Kavcıoğlu: “Türkiye, aşılama konusunda oldukça başarılı performans sergiledi ve aşılama bakımından diğer ülkelerden olumlu olarak ayrıştı. Yapılan aşı miktarı 99 milyon dozu geçti. 50 milyon kişi en az bir doz aşılandı. Aşılamadaki bu performansın etkisiyle birlikte son dönemde açılma ve hareketlilikteki artışa rağmen vaka sayılarının görece düşük seyrettiğini belirtmek gerekir. Toplum genelinde aşılamanın yaygınlaşması cari dengeyi, istihdamı ve iktisadi faaliyeti olumlu etkiledi. Milli gelir, öngörülere uygun olarak ikinci çeyrekte baz etkilerinin de katkısıyla yıllık bazda yüzde 21,7 oranında büyüdü. Baz etkilerini hariç tutarak ise dönemlik büyüme rakamlarına baktığımızda milli gelirin ilk çeyreğe göre yüzde 0,9 arttığını söylemek mümkün. Dönemlik büyümeye ise hem iç hem de dış talep katkı sağladı. Yılın ikinci çeyreğinde baz etkilerinin de katkısıyla birlikte pek çok Avrupa ülkesinde yüksek büyüme oranları görüldü. Bu dönemde büyüme performansımızın pek çok ülkeyi geride bıraktığını ve hatta OECD ülkeleri içinde Birleşik Krallık’ın ardından en yüksek büyüme kaydeden ikinci ülke olduğumuzu söyleyebilirim. Yıllık büyümede tüketim ve makine teçhizat yatırımlarının sürükleyici olduğu da göze çarpmaktadır.
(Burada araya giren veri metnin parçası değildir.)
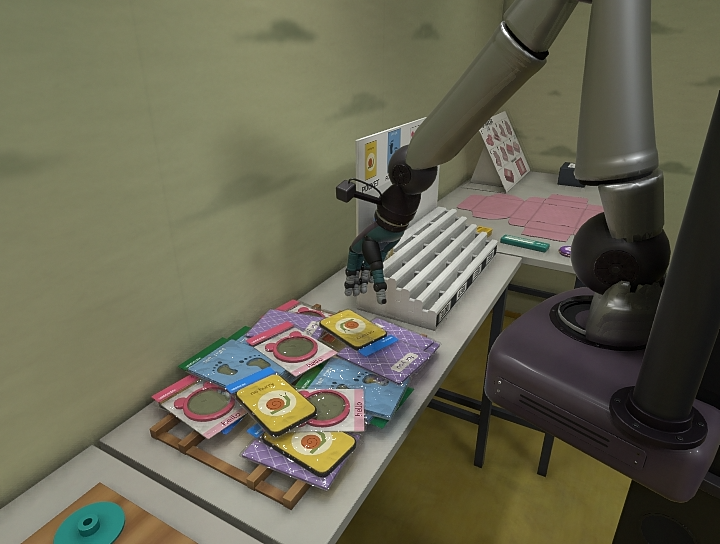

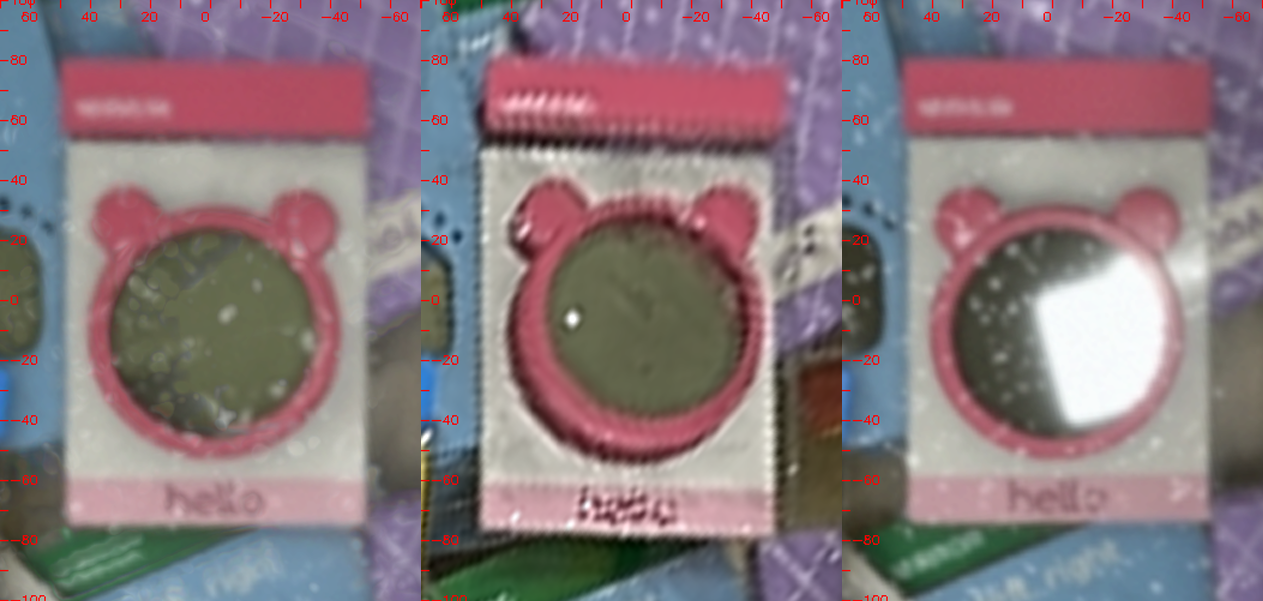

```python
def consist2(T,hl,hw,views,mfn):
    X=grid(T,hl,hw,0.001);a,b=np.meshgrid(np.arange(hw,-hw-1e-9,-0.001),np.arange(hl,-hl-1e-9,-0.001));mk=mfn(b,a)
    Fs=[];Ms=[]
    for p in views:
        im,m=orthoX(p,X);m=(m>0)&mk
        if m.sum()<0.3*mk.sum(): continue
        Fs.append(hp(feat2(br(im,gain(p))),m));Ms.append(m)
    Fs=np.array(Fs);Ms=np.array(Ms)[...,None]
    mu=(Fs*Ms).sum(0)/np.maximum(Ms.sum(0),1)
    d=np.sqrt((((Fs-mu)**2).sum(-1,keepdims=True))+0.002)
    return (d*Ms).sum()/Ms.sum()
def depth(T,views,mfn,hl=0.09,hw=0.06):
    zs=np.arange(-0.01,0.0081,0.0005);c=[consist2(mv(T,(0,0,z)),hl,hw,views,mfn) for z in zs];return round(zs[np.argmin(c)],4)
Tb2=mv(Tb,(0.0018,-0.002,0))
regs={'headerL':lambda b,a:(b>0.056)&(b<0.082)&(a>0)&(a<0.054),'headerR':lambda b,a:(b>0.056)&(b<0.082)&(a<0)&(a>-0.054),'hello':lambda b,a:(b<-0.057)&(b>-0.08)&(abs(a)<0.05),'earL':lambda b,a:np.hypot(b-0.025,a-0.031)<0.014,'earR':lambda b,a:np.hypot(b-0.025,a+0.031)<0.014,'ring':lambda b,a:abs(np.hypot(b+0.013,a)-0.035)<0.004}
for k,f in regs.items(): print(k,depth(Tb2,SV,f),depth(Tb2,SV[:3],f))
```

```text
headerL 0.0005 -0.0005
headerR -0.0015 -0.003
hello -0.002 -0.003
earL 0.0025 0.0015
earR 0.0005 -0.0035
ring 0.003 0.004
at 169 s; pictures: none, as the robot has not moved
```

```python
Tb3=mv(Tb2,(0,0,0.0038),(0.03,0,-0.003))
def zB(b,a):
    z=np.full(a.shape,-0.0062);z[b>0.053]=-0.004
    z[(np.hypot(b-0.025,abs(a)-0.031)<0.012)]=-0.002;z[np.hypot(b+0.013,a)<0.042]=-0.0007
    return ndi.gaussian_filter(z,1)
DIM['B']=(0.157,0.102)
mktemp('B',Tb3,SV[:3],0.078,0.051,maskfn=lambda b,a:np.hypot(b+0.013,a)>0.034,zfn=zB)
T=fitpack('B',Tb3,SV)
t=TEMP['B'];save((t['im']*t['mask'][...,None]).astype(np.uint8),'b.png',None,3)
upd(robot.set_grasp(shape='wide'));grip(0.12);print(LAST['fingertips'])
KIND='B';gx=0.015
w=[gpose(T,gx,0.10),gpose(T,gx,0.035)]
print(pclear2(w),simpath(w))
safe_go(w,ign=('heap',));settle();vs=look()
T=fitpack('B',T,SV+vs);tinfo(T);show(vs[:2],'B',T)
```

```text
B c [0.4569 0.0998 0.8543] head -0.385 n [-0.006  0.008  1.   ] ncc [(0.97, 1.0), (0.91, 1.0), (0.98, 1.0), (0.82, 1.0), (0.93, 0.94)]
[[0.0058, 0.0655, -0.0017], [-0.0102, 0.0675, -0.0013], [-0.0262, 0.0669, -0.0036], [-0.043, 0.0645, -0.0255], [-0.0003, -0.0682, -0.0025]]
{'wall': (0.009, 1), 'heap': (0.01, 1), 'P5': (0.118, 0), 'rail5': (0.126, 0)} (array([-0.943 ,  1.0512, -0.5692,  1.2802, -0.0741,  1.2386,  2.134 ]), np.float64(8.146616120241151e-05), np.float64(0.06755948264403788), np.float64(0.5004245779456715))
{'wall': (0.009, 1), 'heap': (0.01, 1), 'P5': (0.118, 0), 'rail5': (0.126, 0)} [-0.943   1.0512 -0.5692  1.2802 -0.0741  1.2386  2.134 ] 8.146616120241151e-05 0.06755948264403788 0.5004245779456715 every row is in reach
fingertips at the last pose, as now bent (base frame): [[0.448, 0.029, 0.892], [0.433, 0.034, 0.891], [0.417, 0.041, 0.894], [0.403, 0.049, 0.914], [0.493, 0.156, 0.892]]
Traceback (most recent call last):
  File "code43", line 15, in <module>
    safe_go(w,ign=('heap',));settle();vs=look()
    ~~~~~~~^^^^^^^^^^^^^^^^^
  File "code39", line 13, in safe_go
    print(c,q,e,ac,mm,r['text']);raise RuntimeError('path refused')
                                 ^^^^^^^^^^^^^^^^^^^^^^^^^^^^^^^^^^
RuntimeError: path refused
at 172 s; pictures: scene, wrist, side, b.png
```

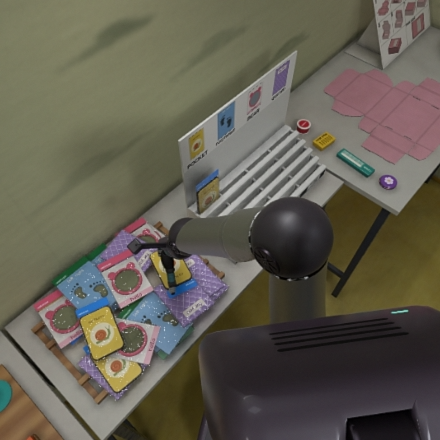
Avrupa'daki aşılamaya ilişkin olumlu görünüm dış talep kanalları ve turizm aracılığıyla ekonomimize yansımaktadır. Bu çerçevede net ihracat da büyümeye olumlu katkı sağlamaktadır.” 

Üçüncü çeyrekte yükselme gözlemlendi 

Kavcıoğlu: “Öncü göstergeler, yurt içinde iktisadi faaliyetin üçüncü çeyrekte dış talebin de etkisiyle güçlü seyrettiğini gösteriyor. Anketlere dayalı göstergeler hem yurt içi siparişlerde hem de ihracat siparişlerinde güçlü bir yukarı yönlü harekete işaret ediyor. Yüksek frekanslı veriler, hareketliliğin artmasıyla birlikte salgından en çok etkilenen hizmet kalemlerinde hızlı bir toparlanma olduğuna işaret ediyor. Dolayısıyla turizm ve hizmetler sektörlerindeki toparlanma, üçüncü çeyrekte talep kompozisyonunda mal ve hizmet ayrımında dengelenmeyi sağlıyor. Nitekim sektörel güven endekslerine baktığımızda da son aylarda, özellikle de perakende ve hizmetler sektörlerinde kayda değer bir iyileşme görülüyor. Son dönemlerde yapılan anketlerde, firmalarımız inşaat sektörü dışında kalan tüm sektörlerde üretimi ve faaliyeti kısıtlayan unsurlar arasında mali imkansızlıkların veya finansal sorunların payının azaldığını gösteriyor. Hatta mevcut durumda bu unsurun payının tarihsel ortalamaların altında olduğunu görüyoruz. Ayrıca firmalarımızın yatırım ve istihdam eğilimleri de geçmiş yıllara göre oldukça yüksek seviyelere gelmiş durumdadır. Üçüncü çeyrekte de firmaların istihdam beklentisinin iyileşmeye devam ettiğini ve yatırım eğilimlerinin ana sektörler genelinde güçlü seyrettiğini memnuniyetle gözlemliyoruz.”